MEDIUMProblemSolveExternal Links

Description

There are n cars positioned at various miles along a one-way road, all heading toward a common destination located at mile target.

You are given two integer arrays position and speed, both of length n. Here, position[i] represents the starting mile of the i-th car, and speed[i] represents how many miles per hour that car travels.

A critical rule governs this road: a car can never overtake another car in front of it. If a faster car catches up to a slower car ahead, the faster car must slow down and travel alongside the slower one at the slower car's speed. Together, they form what is called a car fleet.

A car fleet can be a single car traveling alone, or a group of cars that have merged together. The fleet's speed equals the speed of its slowest member. Importantly, if a car catches up to a fleet right at mile target, that car still joins the fleet.

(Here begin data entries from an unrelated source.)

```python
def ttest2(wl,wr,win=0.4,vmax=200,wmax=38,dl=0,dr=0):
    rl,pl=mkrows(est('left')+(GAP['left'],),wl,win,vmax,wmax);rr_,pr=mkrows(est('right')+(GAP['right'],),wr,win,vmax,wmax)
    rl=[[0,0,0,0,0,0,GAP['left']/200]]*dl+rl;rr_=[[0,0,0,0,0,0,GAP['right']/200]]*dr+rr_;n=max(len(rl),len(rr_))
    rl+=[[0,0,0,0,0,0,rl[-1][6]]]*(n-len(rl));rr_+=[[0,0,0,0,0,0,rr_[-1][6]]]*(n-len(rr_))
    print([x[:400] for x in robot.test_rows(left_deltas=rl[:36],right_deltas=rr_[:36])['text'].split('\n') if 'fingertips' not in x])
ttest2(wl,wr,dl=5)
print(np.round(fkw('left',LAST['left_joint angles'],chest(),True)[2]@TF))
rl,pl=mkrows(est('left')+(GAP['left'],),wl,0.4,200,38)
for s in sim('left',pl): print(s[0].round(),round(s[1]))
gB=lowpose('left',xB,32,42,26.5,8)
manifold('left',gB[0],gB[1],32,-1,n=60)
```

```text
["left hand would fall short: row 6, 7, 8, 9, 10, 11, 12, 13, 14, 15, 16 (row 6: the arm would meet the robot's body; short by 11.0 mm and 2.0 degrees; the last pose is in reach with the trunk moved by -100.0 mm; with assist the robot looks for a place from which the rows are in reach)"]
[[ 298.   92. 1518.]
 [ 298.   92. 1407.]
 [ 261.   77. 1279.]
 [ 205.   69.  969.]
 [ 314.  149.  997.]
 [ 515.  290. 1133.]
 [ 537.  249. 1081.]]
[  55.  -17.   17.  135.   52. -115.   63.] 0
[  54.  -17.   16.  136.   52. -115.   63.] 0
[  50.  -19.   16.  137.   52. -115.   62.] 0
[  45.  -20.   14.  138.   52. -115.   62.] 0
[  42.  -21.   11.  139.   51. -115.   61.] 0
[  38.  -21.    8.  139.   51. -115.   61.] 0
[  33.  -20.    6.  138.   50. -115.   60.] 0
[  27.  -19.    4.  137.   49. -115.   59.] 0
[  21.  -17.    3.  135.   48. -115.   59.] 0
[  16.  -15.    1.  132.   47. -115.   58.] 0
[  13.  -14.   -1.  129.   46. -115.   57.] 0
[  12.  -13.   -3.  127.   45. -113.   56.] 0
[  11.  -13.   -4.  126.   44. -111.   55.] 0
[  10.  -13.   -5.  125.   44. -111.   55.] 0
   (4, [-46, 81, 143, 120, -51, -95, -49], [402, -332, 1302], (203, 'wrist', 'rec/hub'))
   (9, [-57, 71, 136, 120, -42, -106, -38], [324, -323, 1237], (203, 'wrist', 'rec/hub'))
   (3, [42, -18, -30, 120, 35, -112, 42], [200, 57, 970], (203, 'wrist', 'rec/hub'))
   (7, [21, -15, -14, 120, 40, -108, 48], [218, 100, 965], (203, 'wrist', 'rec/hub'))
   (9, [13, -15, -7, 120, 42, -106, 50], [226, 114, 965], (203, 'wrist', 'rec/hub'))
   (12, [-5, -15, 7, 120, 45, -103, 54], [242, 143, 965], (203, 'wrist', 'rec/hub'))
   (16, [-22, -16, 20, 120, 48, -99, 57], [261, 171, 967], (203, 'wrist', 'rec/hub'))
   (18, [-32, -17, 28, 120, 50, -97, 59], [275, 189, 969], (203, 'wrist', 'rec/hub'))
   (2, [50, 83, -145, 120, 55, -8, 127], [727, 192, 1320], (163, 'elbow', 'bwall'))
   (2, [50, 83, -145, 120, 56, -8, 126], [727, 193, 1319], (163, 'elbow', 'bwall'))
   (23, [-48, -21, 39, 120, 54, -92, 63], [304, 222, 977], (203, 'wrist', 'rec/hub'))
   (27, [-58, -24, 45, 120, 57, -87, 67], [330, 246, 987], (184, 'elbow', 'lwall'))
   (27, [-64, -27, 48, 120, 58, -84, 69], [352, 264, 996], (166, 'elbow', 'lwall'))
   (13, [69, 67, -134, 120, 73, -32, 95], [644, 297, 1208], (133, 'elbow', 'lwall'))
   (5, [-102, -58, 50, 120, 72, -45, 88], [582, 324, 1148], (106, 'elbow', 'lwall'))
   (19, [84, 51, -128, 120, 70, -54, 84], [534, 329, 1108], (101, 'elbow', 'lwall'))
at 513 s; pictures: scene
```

Your task is to determine how many distinct car fleets will arrive at the destination.

Examples

Example 1

Input: target = 12, position = [10, 8, 0, 5, 3], speed = [2, 4, 1, 1, 3]

Output: 3

Explanation:

  • The car at position 10 (speed 2) needs (12 - 10) / 2 = 1 hour to reach the target. The car at position 8 (speed 4) needs (12 - 8) / 4 = 1 hour. Since the car at 8 catches up to the car at 10 exactly at the target, they form one fleet.
  • The car at position 5 (speed 1) needs (12 - 5) / 1 = 7 hours. The car at position 3 (speed 3) needs (12 - 3) / 3 = 3 hours. Since car at 3 is faster, it catches up to car at 5 at mile 6 and they merge into a fleet traveling at speed 1. This fleet takes 7 hours total.
  • The car at position 0 (speed 1) needs (12 - 0) / 1 = 12 hours. It never catches up to anyone ahead, so it travels alone.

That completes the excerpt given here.